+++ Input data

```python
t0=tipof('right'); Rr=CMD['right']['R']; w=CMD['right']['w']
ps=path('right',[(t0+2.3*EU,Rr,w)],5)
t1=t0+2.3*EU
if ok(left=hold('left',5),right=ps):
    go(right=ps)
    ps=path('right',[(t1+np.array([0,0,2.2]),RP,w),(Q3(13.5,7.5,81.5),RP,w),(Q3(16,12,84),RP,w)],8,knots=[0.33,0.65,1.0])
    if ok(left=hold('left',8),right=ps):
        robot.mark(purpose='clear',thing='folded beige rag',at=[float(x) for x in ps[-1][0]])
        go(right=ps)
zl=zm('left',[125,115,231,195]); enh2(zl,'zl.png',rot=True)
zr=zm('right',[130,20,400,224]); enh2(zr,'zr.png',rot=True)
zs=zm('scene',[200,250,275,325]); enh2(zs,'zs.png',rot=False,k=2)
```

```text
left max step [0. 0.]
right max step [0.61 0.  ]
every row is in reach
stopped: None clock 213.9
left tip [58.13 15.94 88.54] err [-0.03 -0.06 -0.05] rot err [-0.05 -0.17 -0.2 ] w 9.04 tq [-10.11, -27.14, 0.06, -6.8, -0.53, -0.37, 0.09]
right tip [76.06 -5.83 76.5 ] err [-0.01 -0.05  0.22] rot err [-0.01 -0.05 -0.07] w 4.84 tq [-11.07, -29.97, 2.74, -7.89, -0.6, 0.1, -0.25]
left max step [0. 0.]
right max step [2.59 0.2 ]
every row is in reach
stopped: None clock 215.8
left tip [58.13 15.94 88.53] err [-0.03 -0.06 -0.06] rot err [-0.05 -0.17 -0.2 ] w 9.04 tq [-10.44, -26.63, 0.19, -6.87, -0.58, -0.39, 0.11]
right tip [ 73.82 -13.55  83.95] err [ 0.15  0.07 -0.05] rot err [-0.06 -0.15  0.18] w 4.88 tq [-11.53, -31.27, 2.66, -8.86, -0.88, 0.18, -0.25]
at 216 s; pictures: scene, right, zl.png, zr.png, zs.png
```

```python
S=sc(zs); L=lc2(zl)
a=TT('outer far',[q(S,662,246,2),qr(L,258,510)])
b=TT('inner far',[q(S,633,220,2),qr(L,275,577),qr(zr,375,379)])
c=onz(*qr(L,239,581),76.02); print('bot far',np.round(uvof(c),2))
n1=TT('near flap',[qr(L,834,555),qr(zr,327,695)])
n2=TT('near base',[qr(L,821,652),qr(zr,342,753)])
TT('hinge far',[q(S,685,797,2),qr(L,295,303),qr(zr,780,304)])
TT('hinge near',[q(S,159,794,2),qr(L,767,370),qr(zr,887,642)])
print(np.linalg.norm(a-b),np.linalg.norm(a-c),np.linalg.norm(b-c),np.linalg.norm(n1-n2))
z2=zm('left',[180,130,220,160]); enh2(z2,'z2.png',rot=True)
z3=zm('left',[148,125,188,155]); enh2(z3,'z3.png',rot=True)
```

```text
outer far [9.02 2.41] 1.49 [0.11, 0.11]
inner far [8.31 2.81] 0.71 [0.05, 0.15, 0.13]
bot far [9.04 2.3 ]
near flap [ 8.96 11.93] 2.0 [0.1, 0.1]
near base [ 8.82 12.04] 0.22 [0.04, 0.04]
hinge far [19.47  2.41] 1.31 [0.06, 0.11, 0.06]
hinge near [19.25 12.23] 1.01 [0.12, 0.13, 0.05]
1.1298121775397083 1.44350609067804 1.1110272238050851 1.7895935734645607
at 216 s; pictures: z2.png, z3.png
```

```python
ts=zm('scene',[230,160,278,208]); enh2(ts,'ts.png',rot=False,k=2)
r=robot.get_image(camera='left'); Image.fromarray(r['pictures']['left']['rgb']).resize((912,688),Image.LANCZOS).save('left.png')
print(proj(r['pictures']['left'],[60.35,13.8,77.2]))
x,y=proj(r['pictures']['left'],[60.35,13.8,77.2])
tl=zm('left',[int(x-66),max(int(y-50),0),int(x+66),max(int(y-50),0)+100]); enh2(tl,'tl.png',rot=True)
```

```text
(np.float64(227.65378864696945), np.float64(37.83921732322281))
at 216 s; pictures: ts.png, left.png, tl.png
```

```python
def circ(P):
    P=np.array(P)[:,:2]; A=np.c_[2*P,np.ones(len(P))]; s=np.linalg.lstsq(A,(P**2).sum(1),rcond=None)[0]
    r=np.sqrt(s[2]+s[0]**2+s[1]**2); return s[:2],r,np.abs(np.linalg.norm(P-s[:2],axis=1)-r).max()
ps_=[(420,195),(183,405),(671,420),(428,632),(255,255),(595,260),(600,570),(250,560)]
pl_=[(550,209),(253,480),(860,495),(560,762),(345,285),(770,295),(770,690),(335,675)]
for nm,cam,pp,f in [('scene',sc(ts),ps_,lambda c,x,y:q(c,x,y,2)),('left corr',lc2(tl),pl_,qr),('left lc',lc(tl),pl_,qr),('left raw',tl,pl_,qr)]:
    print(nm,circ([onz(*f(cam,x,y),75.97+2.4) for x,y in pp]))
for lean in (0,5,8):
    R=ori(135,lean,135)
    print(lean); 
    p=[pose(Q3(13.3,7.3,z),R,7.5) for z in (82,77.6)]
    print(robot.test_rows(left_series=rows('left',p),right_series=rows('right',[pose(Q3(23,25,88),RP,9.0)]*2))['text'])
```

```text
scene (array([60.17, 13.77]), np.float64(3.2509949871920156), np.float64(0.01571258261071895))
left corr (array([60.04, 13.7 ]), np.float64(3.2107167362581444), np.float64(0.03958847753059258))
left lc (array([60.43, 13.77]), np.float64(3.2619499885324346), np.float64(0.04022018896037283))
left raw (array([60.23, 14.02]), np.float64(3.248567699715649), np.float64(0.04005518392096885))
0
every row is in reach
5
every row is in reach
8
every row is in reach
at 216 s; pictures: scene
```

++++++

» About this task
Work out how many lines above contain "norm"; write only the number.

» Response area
2